科学法則の意外なる共通点

 ところで、本書で取り上げている科学法則(ケプラー、ニュートンの力学、熱力学、メンデルの遺伝)を見ると意外なところに共通点があることにすぐに気付くであろう。この意外な共通点とは、言うまでもなく4つの法則群がいずれも3つの法則からなることと、その法則群のメンバーの中で2番目の法則が飛びぬけて重要であるということである。
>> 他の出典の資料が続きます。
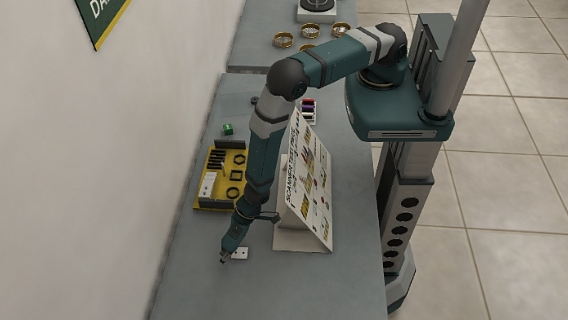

 この中で、言うまでもなく法則群のメンバーの数については何も正しい法則や独立した法則の数のことではなく、学者が発表した法則群中のメンバーの数のことである。なお、この中で「熱力学の法則」は4つの法則からなっているが、正式にはこのうち「熱力学第〇法則」はこの法則群のメンバーから除外するのでやはり3つの法則からなっていると見なされている。
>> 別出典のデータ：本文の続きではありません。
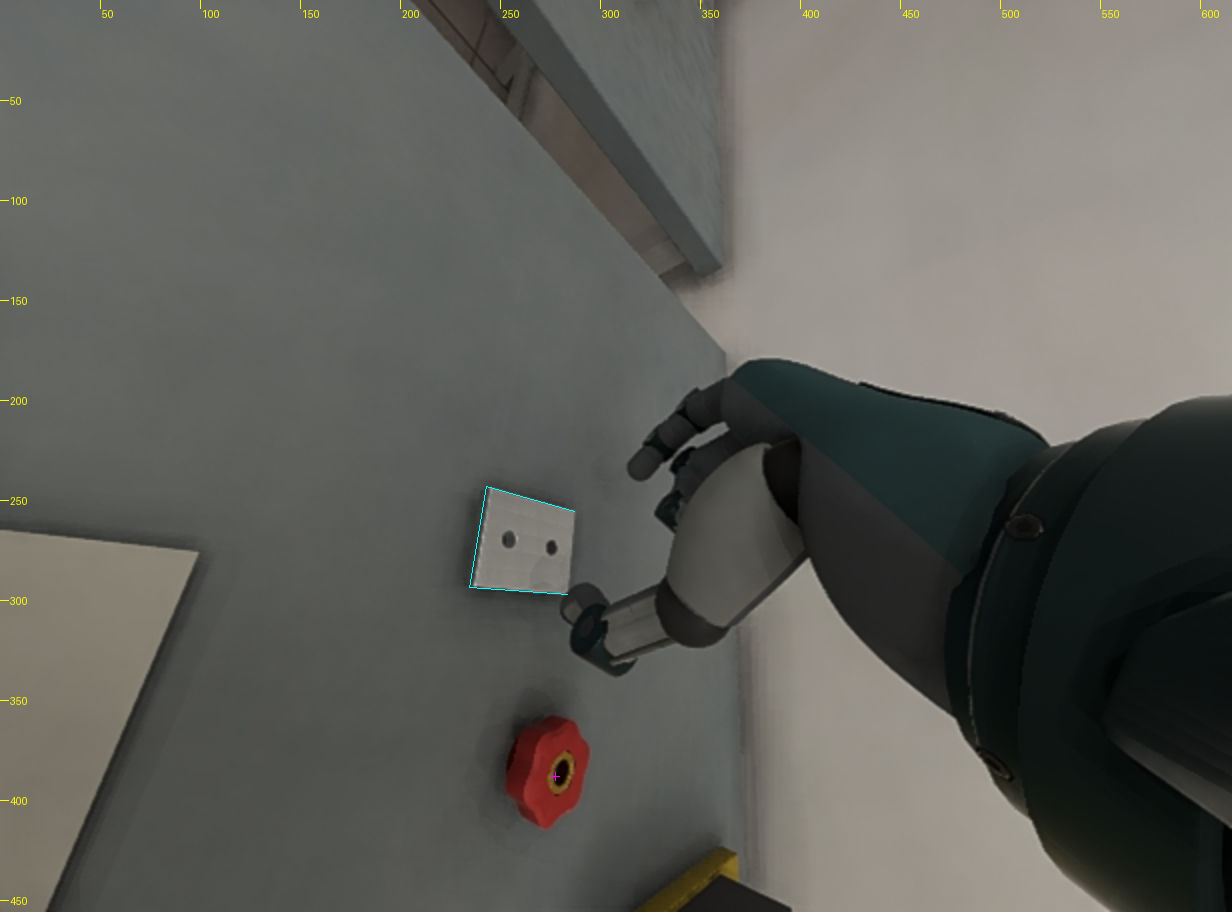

 また、法則群のメンバー中で2番目の法則が飛びぬけて重要であるということに関しては、ただそれのみならず「運動の法則」、「熱力学の法則」、「遺伝の法則」などは法則群の名称ではあるがその名称が単にそれだけではなくそのメンバー中の2番目の法則なる意味にも使われていることが多いのである。また、「ケプラーの法則」についてもこの各メンバーの重要度は同じくらいであるが、この2番目の法則と見なされている「面積速度一定の法則」だけは他の法則とは違って中心力がどんな距離の関数であっても成り立つのでこの法則群の他のメンバーよりもはるかに一般的な法則なのである。
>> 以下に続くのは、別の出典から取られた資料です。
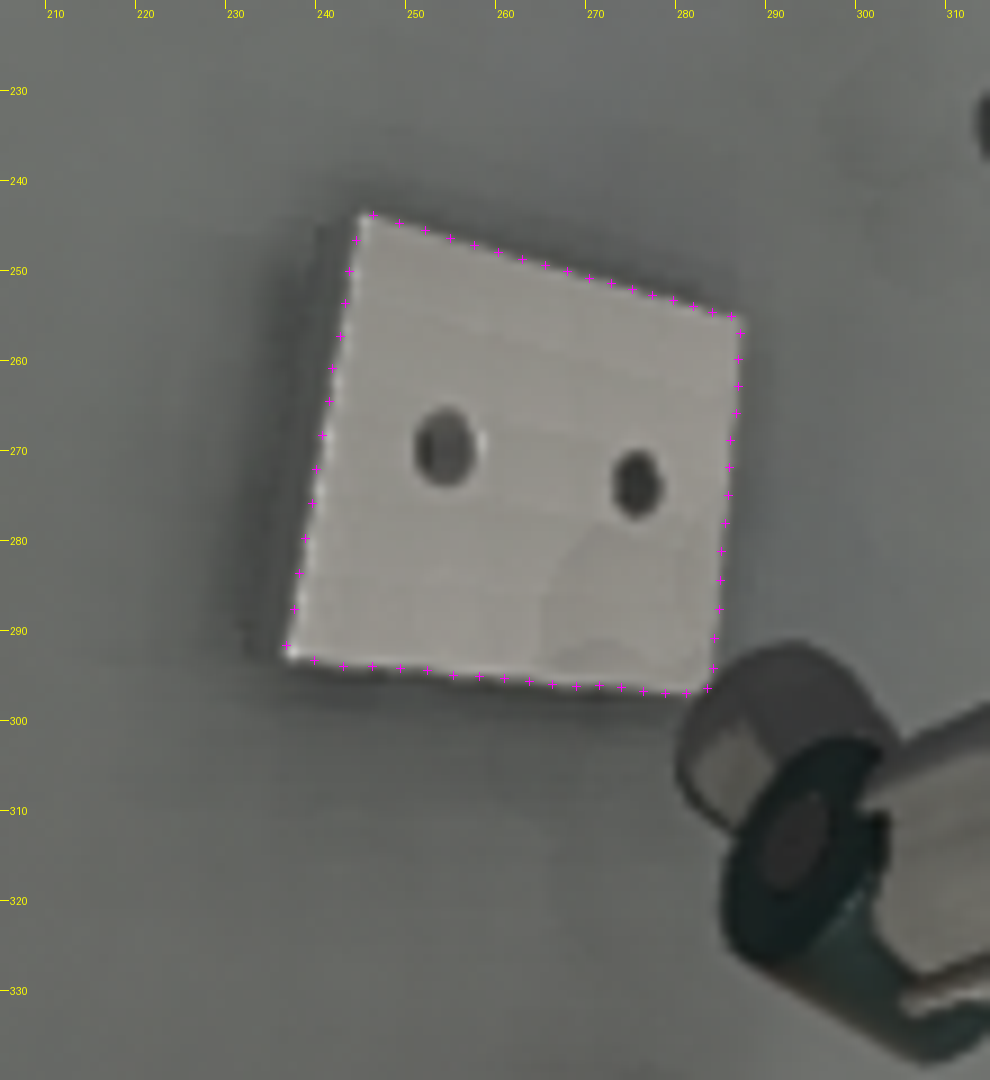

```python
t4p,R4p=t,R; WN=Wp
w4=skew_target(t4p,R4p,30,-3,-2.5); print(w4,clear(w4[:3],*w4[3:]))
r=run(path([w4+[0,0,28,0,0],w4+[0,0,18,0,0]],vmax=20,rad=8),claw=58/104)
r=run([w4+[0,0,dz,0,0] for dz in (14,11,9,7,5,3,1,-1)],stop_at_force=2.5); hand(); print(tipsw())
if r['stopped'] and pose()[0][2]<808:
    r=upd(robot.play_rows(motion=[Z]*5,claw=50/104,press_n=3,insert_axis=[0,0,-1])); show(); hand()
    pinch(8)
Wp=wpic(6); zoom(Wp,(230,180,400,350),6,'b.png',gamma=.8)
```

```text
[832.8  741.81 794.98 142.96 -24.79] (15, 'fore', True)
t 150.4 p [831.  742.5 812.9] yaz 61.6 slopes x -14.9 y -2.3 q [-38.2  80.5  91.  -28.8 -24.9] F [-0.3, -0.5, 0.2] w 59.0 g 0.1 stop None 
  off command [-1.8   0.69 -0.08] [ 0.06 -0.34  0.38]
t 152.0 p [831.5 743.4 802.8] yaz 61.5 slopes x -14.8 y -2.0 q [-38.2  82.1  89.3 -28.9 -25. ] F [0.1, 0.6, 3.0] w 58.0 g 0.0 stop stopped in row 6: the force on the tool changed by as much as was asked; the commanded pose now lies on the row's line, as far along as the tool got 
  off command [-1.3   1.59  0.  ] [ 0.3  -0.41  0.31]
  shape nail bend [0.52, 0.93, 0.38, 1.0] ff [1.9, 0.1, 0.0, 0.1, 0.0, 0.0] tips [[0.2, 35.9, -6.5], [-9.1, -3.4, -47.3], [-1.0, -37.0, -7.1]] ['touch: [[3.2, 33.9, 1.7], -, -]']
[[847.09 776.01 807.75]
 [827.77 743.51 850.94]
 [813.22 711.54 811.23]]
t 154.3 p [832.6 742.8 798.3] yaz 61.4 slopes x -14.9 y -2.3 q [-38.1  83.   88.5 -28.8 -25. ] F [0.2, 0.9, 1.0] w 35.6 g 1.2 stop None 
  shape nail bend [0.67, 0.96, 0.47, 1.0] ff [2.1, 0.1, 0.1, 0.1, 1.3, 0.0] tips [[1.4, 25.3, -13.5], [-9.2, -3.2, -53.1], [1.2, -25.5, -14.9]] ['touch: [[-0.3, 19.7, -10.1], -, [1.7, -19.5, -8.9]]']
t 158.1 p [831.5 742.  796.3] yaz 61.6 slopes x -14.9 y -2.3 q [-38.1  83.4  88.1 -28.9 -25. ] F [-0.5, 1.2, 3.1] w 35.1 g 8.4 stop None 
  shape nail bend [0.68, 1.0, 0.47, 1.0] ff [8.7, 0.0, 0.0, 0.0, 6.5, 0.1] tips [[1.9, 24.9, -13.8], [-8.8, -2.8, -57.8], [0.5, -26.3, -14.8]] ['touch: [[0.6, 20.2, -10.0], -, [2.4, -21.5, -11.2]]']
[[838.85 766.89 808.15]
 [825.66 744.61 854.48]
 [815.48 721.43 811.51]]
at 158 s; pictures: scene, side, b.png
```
 これらのことに関しては、学者にはつぎのような癖があると考えるしか説明が不可能なのである。つまり、学者には3つの法則をまとめて1つの法則群にしたがる癖およびそのメンバーのうち最も重要なものを2番目に持ってくるという癖が存在すると考えれるのである。

 このうち、学者が3つの法則からなる法則群にこだわる理由は、ことわざなどで「3」という数を用いることが多いのとまったく同じである。つまり、われわれ人類は太古から「3」という数を好んで用いる癖があったのである。この理由は、「3」なる数がわれわれ人類の知能のレベルからして最も数えやすい数だからである。

学者の「癖」は万物共通の「癖」である

 また、学者には最も重要なものを2番目に持ってくる癖があるのは、ドラマでも最も重要なところがそのドラマの真ん中付近に来ることが多いのとまったく同じ理由で説明できるのである。つまり、ドラマは普通「起」、「承」、「転」、「結」という4つの部分から構成されているが、そのうち「起」および「結」の部分はほんのわずかしかなく、その大部分は「承」および「転」の部分からなっているのである。

 ここで、「起」や「結」の担っている役割について考えると、ちょうど入口や出口の役割と同じであることがわかる。つまり、「起」は登場人物の紹介、「結」はそのドラマのまとめがそれぞれ役目なので当然ながら「起」、「結」はそれぞれドラマの最初、最後にある必要があり、また「承」や「転」よりもはるかに短くてすむのである。

 このように学者にかぎらずわれわれ人類には最も重要なものを中央付近に持ってくる癖が存在しているのである。というよりも法則群中での科学法則を並べる順番を決める学者の考え方もやはりドラマの作者の考え方と同じである、という表現のほうが正確である。なぜなら、本書で述べたとおり法則群中でそのメンバーを並べる順番には何の科学的根拠も存在しないからである。

 このことは相対性理論の2つの原理(「相対性原理」および「光速度不変の原理」)を見ても明らかである。つまり、この2つの原理のうち「光速度不変の原理」のほうがはるかに重要である。また、言うまでもなくこの「光速度不変の原理」は「光速度」なるものを特別な速度てあると見なし、したがってこの原理はニュートン力学からの決別を意味しているのである。

 このように、2番目の原理や法則にはこれまでの常識をくつがえす事実が述べられていることが多く、このことが法則群においてその2番目の法則がずば抜けて重要な理由なのである。したがって、法則群の名称をその2番目のメンバーの意味に用いることが多いのもごく当然のことなのである。

 では一方「相対性原理」は何を意味しているのかと言うと、ガリレイの相対性原理の一般化なのである。つまり、ガリレイの「相対性原理」はその範囲を力学のみに限定しているが、相対性理論における「相対性原理」ではその範囲を物理学全体にまで広げたのである。

 また、法則群のメンバーの中の3番目の法則(本書で述べた「ケプラーの法則」、「ニュートンの力学の法則」、「メンデルの遺伝の法則」などがそうである。)には複数の物事を結びつける法則が多いのはドラマにおいて「結」の部分が文字通りこれまでの内容を結びつける役目をしていることとまったく同じ理由である。なぜなら、当然ではあるが複数の物事を結びつける法則が存在するためにはまずその法則によって結びつけられる法則が存在する必要があるからでらる。このことはちょうど企業がある程度国内業務で成功してから海外業務に進出することと同じなのである。